A change in Medicare telehealth rules has come under fire from healthcare analysts following passage of the Omnibus Consolidated Appropriations Act in late December.
The provision – which requires periodic in-person visits with clients before telehealth visits will be covered – has been widely panned even as other parts of the bill were designed to expand access to telehealth coverage.
A spokesperson for The Centers for Medicare & Medicaid Services (CMS) expects the agency to address implementation of the change soon but said in March that the new rule would not take effect until after the COVID-19 public health emergency.
The provision was part of a 5,600-page appropriations bill that was signed into law in late December. Section 123 of the Consolidated Appropriations Act includes language that says, “providers must have regular in-person visits on a ‘regular interval’ to be determined by the Health and Human Services Department,” the Telebehavioral Health Institute (THI) reported on its website in February.

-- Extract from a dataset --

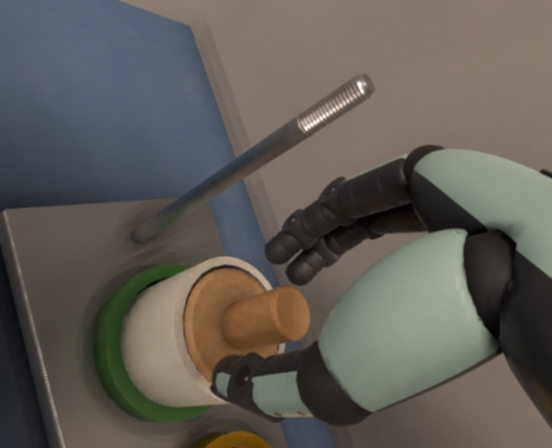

A portion of the rule states: “Payment may not be made under this paragraph for telehealth services furnished by a physician or practitioner to an eligible telehealth individual for purposes of diagnosis, evaluation or treatment of a mental health disorder unless such physician or practitioner furnishes an item or services in person, without the use of telehealth.”
The change is a shift away from the recent trend of increasing telehealth usage during the COVID-19 pandemic and could be problematic for many providers who have given up physical office space during this period.
“This in-person requirement doesn’t align with or reflect any applicable state laws around telehealth visits for mental health services, which do not have any such requirement,” the Healthcare Information and Management Systems Society Inc. said in an analysis of the legislation. “While it does expand access to telebehavioral health, it sets a bad precedent that assumes a person can’t establish a relationship with a mental healthcare provider via telehealth.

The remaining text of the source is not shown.